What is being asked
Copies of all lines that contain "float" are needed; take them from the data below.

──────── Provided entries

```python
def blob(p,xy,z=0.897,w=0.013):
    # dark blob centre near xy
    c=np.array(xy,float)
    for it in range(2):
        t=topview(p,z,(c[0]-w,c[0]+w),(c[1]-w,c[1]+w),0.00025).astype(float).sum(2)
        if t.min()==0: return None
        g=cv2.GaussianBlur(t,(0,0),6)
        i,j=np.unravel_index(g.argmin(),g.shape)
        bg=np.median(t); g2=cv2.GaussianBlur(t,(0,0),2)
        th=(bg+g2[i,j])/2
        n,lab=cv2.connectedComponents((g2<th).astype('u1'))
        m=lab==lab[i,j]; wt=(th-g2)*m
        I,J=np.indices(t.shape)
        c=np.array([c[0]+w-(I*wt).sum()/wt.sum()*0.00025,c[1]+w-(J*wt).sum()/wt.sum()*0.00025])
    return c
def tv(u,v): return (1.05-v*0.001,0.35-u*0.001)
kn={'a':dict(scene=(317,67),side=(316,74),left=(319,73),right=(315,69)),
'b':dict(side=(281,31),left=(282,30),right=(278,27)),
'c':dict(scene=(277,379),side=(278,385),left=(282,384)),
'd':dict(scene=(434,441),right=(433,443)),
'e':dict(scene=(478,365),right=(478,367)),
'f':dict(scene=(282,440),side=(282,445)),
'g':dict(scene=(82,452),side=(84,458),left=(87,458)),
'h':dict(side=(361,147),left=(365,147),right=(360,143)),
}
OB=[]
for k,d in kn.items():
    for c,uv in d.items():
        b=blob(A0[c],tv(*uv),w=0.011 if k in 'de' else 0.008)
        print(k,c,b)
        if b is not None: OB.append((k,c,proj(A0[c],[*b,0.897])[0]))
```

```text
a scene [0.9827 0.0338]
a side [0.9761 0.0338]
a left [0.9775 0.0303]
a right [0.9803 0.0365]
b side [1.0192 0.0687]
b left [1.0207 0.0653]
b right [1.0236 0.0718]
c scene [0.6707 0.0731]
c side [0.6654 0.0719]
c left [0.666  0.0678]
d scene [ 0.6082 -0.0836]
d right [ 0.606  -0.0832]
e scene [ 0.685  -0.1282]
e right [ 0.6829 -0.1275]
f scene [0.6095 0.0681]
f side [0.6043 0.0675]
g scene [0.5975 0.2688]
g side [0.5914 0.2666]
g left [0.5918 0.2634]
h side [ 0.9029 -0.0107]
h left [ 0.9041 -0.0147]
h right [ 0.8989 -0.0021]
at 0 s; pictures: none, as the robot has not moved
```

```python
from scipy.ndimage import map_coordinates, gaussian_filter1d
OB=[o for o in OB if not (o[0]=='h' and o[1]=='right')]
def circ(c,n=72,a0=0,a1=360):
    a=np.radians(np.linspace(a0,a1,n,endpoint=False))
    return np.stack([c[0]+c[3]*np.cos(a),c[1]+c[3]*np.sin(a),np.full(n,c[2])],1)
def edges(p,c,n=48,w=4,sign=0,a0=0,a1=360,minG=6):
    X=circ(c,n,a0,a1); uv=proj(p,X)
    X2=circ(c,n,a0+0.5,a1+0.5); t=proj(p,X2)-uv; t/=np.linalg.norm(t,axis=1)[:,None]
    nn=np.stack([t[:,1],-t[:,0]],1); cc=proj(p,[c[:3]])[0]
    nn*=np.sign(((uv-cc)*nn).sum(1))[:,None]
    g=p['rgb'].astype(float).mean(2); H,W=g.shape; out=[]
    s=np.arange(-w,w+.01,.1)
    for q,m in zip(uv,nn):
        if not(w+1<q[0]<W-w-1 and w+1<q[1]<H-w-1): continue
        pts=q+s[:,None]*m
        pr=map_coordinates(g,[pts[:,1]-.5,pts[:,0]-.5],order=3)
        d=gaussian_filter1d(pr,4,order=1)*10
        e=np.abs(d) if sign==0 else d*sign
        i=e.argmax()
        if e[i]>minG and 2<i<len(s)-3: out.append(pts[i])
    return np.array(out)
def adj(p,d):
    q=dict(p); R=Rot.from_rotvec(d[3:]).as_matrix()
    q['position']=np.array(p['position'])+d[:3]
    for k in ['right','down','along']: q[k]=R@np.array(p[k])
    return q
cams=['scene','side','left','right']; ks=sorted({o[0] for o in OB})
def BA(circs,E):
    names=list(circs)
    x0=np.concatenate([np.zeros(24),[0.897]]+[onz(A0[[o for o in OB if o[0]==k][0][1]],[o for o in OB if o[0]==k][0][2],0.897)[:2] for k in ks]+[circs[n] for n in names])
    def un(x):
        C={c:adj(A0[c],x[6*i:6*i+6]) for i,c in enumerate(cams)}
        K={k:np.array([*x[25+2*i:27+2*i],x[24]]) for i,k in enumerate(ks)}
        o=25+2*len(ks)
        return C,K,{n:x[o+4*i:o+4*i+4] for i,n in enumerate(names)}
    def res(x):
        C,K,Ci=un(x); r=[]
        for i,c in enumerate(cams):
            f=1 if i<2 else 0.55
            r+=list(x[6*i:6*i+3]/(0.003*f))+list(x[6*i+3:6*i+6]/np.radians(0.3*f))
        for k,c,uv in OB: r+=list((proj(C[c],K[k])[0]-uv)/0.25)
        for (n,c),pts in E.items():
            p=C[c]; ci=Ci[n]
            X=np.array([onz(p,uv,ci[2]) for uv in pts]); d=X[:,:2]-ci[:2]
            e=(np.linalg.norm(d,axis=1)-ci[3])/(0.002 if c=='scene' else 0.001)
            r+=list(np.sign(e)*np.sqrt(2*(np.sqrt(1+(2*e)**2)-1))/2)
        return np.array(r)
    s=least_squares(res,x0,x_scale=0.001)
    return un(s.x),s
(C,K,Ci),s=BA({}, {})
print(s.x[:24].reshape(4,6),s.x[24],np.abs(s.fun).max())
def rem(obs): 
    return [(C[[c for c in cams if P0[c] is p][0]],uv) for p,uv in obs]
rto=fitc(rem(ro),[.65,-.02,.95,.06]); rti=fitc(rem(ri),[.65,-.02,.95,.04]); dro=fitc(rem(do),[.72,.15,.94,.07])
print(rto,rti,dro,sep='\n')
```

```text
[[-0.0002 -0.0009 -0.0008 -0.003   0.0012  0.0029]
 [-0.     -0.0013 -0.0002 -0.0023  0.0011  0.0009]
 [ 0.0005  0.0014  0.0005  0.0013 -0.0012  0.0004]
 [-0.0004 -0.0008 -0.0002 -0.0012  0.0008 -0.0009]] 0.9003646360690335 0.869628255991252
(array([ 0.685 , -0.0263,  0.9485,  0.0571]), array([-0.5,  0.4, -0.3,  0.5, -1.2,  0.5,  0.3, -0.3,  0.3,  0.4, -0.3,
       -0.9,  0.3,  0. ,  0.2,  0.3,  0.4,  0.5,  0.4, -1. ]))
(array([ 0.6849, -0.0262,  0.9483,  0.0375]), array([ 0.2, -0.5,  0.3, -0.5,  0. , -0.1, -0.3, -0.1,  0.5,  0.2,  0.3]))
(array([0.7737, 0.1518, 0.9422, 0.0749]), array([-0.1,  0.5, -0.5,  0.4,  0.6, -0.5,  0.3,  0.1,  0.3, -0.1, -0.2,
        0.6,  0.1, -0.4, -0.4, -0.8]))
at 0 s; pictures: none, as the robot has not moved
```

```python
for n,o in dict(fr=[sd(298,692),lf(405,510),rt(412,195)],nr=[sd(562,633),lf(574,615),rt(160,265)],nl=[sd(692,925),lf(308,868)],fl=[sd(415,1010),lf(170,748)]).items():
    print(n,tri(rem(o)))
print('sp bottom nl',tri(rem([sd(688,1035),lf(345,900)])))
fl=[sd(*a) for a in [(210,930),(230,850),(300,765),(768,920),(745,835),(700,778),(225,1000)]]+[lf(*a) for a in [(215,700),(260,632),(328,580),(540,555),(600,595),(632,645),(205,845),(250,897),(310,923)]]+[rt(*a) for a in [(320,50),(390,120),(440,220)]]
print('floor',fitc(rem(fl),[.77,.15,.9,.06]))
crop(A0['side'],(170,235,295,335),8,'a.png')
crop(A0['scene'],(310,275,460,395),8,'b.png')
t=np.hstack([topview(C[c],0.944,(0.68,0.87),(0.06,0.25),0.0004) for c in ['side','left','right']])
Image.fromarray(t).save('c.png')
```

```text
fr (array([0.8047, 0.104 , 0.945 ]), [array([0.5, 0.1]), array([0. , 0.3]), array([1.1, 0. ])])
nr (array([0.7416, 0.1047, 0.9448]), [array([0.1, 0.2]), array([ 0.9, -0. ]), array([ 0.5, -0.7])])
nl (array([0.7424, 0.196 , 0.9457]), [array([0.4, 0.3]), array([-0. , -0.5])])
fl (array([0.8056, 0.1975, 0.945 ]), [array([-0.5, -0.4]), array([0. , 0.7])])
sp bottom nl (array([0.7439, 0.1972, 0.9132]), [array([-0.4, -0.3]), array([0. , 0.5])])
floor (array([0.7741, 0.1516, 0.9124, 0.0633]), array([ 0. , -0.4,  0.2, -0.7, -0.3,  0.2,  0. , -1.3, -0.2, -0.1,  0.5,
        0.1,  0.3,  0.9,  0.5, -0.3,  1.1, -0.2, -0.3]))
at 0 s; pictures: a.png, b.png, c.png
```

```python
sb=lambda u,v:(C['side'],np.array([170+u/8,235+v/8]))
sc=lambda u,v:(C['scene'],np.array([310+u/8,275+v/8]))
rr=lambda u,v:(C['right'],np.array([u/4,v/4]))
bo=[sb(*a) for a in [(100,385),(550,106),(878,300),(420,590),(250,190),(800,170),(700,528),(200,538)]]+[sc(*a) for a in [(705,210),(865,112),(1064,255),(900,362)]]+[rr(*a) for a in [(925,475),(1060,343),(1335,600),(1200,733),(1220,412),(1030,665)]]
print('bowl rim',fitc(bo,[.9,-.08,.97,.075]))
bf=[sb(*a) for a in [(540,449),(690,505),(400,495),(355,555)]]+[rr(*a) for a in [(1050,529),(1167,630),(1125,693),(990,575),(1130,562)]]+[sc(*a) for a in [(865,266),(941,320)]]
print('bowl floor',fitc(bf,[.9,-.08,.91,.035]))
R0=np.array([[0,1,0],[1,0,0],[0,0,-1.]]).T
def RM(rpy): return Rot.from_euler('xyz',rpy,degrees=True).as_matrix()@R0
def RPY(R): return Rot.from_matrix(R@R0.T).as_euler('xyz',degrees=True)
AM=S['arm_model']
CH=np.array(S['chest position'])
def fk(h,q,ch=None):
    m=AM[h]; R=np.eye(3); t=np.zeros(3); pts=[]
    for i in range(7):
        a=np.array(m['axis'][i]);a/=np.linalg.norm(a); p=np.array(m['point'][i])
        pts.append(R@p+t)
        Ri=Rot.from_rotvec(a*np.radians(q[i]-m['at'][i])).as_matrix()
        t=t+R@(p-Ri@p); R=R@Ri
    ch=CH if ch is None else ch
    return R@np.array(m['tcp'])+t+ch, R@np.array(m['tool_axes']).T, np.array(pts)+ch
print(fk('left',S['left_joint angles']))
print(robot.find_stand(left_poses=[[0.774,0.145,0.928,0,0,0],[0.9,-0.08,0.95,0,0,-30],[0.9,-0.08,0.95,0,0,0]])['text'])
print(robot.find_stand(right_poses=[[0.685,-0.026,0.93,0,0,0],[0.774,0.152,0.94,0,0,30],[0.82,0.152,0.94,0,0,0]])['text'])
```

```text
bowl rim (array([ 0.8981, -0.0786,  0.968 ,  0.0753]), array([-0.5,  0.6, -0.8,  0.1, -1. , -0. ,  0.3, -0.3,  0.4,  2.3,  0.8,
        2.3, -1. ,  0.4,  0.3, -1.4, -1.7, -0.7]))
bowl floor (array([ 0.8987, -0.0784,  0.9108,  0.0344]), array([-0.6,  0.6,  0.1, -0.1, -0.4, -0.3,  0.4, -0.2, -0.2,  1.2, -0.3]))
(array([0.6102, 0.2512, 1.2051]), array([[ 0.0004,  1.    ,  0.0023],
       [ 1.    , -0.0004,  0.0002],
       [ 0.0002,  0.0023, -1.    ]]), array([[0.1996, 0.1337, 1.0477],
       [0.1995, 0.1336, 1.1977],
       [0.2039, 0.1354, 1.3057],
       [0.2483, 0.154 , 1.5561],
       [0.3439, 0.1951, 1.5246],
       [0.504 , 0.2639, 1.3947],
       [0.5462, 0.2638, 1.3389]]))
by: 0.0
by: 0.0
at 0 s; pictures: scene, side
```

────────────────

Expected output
    c=np.array(xy,float)
        t=topview(p,z,(c[0]-w,c[0]+w),(c[1]-w,c[1]+w),0.00025).astype(float).sum(2)
    g=p['rgb'].astype(float).mean(2); H,W=g.shape; out=[]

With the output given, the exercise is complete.